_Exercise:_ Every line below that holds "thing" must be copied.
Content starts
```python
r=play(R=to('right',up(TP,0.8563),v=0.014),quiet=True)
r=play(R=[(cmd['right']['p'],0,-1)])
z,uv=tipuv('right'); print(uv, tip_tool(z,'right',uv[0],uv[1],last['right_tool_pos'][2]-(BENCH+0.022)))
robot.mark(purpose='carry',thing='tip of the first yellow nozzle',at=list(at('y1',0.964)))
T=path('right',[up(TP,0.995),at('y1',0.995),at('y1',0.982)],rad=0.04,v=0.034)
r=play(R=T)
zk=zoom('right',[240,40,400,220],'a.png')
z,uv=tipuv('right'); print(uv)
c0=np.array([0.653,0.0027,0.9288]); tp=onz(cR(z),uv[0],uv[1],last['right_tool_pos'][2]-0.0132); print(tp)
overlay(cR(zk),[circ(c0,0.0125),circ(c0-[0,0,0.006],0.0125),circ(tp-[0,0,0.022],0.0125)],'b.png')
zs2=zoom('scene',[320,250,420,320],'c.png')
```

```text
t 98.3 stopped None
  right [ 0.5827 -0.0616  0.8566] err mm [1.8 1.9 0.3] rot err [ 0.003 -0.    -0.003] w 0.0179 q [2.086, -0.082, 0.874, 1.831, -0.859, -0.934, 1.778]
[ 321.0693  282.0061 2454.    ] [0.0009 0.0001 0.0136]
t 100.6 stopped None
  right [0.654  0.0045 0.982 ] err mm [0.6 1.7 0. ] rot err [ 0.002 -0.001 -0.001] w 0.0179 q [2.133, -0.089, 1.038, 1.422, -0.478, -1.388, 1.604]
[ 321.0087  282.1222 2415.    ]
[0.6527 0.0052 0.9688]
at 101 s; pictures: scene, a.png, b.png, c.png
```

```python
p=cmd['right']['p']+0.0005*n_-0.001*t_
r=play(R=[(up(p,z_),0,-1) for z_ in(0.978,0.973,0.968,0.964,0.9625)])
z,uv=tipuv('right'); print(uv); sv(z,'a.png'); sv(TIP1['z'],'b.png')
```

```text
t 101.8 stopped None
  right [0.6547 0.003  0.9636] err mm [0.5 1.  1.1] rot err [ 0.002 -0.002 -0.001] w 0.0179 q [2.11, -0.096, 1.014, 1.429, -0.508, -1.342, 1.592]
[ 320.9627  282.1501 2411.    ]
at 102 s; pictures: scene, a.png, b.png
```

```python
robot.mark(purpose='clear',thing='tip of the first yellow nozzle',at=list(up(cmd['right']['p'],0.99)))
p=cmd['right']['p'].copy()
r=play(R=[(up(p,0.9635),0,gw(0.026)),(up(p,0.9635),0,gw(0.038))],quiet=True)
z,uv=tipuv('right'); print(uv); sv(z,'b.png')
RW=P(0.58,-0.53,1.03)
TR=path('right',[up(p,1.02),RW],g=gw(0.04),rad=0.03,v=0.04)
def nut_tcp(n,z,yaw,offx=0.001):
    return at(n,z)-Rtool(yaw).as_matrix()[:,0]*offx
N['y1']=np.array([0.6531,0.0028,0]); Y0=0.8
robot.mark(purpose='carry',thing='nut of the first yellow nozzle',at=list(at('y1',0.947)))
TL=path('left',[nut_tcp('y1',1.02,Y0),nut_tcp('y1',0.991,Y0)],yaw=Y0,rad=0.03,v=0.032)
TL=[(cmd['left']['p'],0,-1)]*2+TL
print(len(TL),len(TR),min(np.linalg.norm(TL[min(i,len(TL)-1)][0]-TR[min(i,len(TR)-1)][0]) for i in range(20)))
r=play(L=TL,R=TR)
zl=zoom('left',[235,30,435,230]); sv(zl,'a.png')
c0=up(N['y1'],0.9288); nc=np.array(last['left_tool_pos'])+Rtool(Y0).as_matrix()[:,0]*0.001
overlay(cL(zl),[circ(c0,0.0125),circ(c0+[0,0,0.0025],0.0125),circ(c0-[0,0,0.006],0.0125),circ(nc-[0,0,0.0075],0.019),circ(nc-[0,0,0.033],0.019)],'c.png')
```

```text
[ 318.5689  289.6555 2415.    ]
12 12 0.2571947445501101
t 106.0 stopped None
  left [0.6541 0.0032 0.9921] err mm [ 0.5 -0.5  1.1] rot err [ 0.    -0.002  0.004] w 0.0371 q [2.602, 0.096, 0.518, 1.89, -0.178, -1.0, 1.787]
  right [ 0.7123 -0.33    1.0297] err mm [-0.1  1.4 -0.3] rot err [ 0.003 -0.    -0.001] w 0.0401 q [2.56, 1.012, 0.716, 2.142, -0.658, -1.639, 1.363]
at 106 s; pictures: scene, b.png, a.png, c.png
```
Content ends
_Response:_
robot.mark(purpose='carry',thing='tip of the first yellow nozzle',at=list(at('y1',0.964)))
robot.mark(purpose='clear',thing='tip of the first yellow nozzle',at=list(up(cmd['right']['p'],0.99)))
robot.mark(purpose='carry',thing='nut of the first yellow nozzle',at=list(at('y1',0.947)))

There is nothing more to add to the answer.